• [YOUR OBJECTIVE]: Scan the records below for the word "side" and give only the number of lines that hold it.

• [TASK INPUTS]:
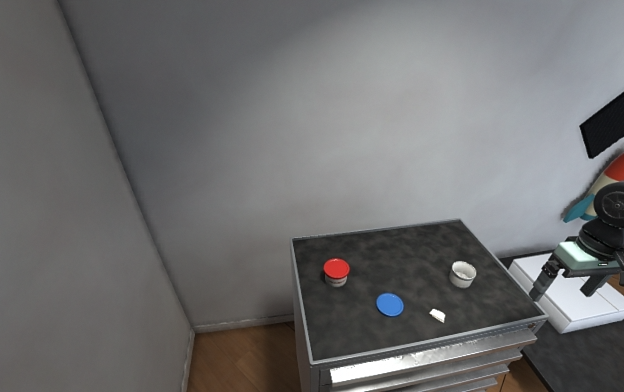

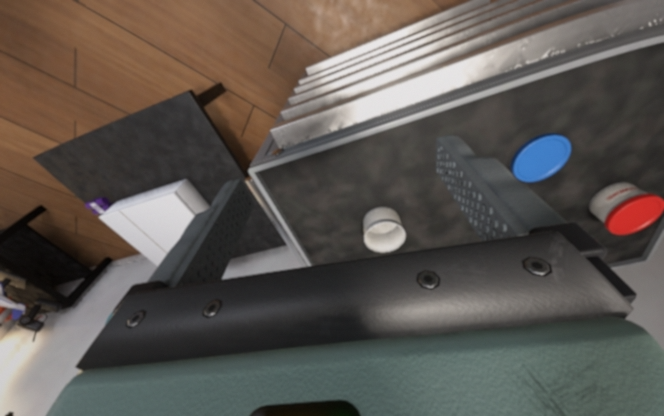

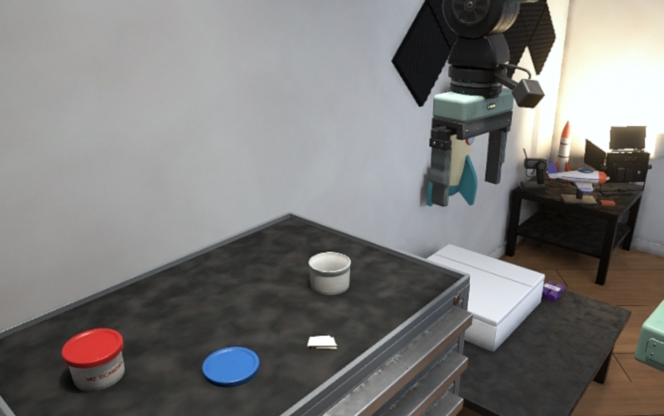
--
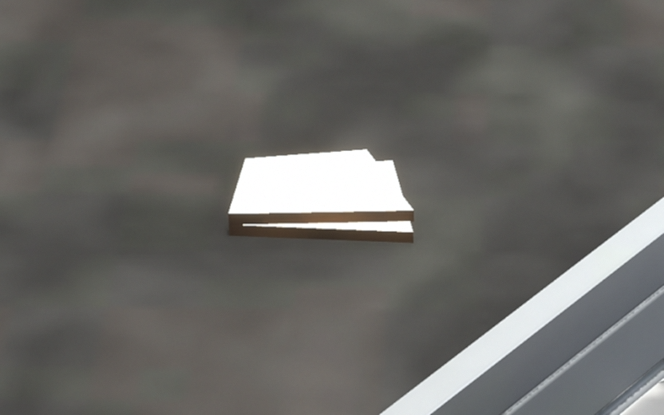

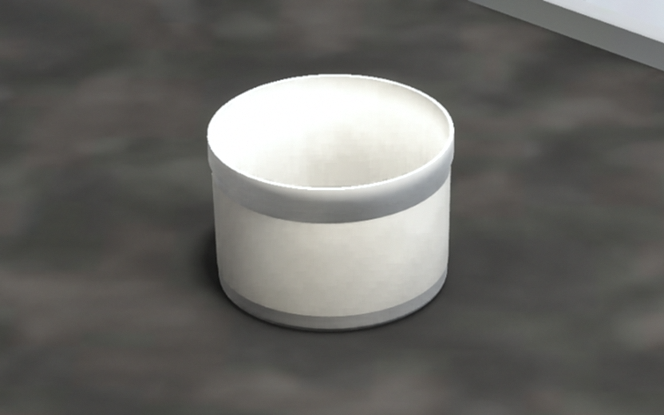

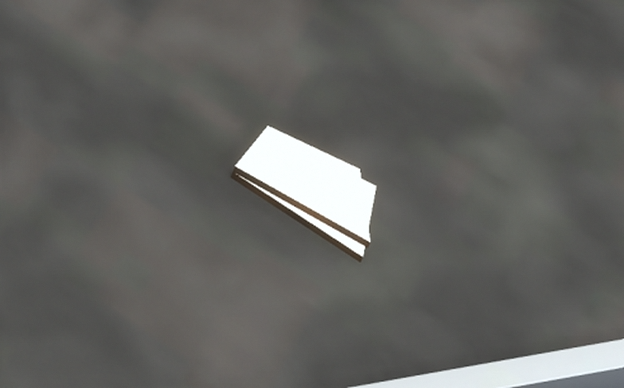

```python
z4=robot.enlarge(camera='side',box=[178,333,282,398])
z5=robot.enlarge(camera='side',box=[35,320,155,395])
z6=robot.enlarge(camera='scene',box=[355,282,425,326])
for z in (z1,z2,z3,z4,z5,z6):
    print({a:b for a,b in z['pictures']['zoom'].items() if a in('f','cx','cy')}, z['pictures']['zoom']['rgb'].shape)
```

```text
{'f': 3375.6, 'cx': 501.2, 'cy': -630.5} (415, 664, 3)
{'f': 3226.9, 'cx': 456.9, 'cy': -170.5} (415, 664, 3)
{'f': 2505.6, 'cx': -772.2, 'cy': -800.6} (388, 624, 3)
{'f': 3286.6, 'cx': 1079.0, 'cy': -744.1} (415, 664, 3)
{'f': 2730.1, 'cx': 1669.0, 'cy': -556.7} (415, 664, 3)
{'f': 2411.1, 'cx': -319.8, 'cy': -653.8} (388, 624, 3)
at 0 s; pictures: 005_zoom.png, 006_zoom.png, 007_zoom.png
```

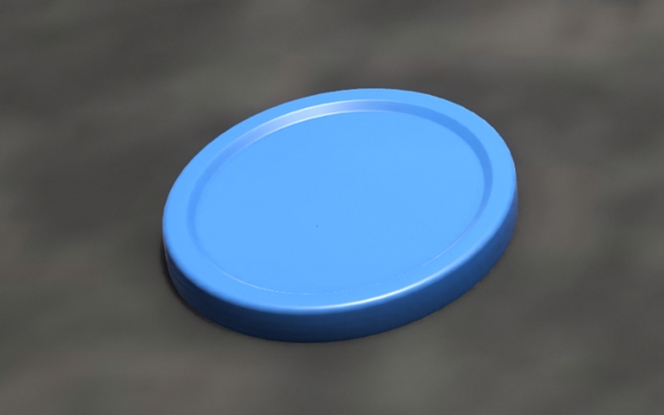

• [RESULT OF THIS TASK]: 2